Strengths and Limitations
Strengths
- Flexibility in Cluster Shape: GMM can accommodate clusters that are not spherical, as k-means does, due to its ability to model elliptical distributions.
- Soft Clustering: Provides the probability of membership in each cluster, allowing for more nuanced cluster assignments.
- Model Complexity Control: The covariance type (full, tied, diagonal, spherical) can be chosen to control the complexity of the model.
Limitations
- Sensitivity to Initialization: The final solution can be sensitive to the initial parameter values.

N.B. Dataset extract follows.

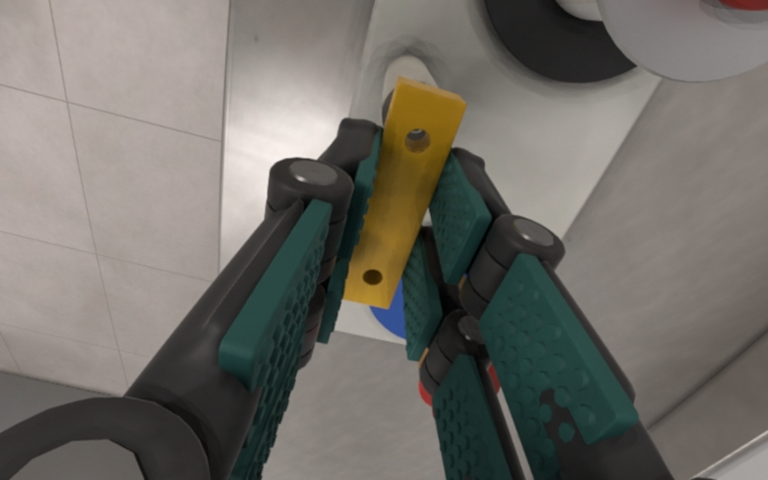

- Convergence to Local Maxima: The EM algorithm can converge to local maxima, leading to suboptimal solutions.
- Scalability: GMMs can be computationally intensive for large datasets or when modeling complex distributions with many components.
Advanced Topics
- Model Selection: Determining the optimal number of components in a GMM is a crucial task and can be approached using criteria such as the Bayesian Information Criterion (BIC) or the Akaike Information Criterion (AIC).

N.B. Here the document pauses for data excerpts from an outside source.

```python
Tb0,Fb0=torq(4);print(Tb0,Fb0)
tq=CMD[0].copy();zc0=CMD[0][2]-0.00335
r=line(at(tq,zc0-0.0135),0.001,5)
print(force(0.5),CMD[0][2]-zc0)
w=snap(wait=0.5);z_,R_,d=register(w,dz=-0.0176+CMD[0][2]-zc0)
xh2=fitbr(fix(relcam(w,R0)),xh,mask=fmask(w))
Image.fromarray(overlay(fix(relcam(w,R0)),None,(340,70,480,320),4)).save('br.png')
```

- Covariance Type Selection: Choosing the appropriate covariance structure (full, tied, diagonal, spherical) based on the dataset can significantly impact the model's performance.
References
- Reynolds, Douglas A. "Gaussian mixture models." Encyclopedia of biometrics. Springer, Boston, MA, 2009. 659-663.
- Bishop, Christopher M. "Pattern recognition and machine learning." Springer, 2006.